The morning light at the Academy was too bright, too sterile, as it hit the obsidian courtyard. 

Marvin stood his ground, his hand tightening on the translucent pocket watch as the flickering image of Silas—the man whose murder was supposed to be a fixed point in history—solidified.

"She won't burn the library, Silas," Marvin said, his voice dropping into a low, dangerous frequency that made the very air vibrate.

 "You're projecting your own bitterness onto a girl who has more heart in her pinky finger than you had in your entire council of Seers. She isn't the catastrophe. She's the correction."

Silas let out a hollow, grating laugh, his form shimmering like a ghost in a dying television. 

"Ninety-nine times, Librarian. Ninety-nine times she was the 'correction,' and ninety-nine times I watched her blood stain the quartz of the Aethelgardian throne. Why is a hundred any different? Because you gave her wings? Feathers won't stop the Antimatter Prince."

Marvin stepped forward, his eyes blazing with a violet fire that far surpassed the glow of the portal. 

"It's different because this time, the seal I placed on her wasn't just to hide her. It was to incubate the Primal Resonance. There is a power dormant in her blood that Malakor doesn't even know exists—a power that predates the prophecy, predates the throne, and predates your pathetic visions."

Silas went still, his flickering eyes narrowing. 

"What have you done, Marvin?"

"I've given her the Verse of the First," Marvin whispered, a grim smile touching his lips. 

"Malakor thinks he can steal her power. Kaelen thinks he can eat it. But once Mary realizes that she doesn't just use the magic of Aethelgard—that she is the magic—it's game over. She won't just defeat them, Silas. She will rewrite them out of existence. This isn't a loop anymore. It's an ending."

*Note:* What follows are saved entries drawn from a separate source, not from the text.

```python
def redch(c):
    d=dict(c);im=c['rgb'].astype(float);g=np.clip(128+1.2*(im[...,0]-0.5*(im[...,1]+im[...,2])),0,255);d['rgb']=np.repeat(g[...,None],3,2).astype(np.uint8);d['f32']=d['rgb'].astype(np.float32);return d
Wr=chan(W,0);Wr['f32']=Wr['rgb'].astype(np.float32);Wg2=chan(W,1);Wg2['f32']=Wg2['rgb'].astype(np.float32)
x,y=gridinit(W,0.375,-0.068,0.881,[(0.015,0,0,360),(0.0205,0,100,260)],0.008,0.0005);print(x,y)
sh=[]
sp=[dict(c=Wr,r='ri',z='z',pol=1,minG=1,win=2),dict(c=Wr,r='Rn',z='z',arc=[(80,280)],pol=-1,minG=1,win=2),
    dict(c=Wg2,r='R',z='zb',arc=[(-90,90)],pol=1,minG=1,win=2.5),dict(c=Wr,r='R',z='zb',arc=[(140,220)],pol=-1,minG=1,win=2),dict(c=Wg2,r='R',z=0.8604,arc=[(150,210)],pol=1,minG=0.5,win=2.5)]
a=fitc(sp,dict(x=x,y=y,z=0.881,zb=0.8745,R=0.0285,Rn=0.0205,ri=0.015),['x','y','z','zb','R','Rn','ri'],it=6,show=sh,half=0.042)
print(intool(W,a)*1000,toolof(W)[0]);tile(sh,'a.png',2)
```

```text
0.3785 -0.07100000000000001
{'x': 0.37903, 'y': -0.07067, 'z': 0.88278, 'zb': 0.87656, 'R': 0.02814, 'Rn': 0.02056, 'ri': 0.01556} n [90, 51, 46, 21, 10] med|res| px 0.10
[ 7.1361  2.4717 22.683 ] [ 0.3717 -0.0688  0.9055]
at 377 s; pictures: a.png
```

Silas opened his mouth to retort, but a sudden surge of golden energy erupted from the watch in Marvin's hand. 

The Librarian turned the dial with a final, decisive click.

"Go back to the 'Between,' Silas. Your part in this script is finished."

With a sound like a heavy book slamming shut, the image of the Fourth Alpha shattered into a thousand sparks, leaving Marvin alone in the silent, empty courtyard.

The Dreaming Sovereign

Across the dimensions, in the high, starlit spires of the Aethelgardian Palace, Mary lay tucked under sheets of spun moon-silk. But her rest was anything but peaceful.

Behind her closed eyelids, a kaleidoscope of lives she didn't recognize began to play out in high-speed, jagged fragments.

• She saw herself as a mechanic's daughter, covered in oil, being struck down by a shadow in a dark alley.

• She saw herself as a farmer's girl, watching a village burn while Axel—cold and unbonded—turned his back on her.

• She saw herself as a scholar, a version of herself who looked like a mirror image of Marvin, being executed on a crystal block while Malakor laughed.

Every dream ended the same way: with the cold sensation of steel or shadow, and a sudden, jarring "reset" into the arms of a man who looked like Marvin, but with eyes that were far too old.

Mary's body thrashed against the silk sheets, her wings twitching beneath her. The violet glow of her seal began to pulse in rhythm with her frantic heartbeat.

"Deep breaths, Little Star," a voice boomed—not from the room, but from the very center of her soul.

Astraea emerged in the dreamscape, her massive, silver-white form glowing brighter than the suns of Aethelgard. She stepped between Mary and a vision of her own death.

"Astraea?" Mary's dream-self gasped, her voice echoing.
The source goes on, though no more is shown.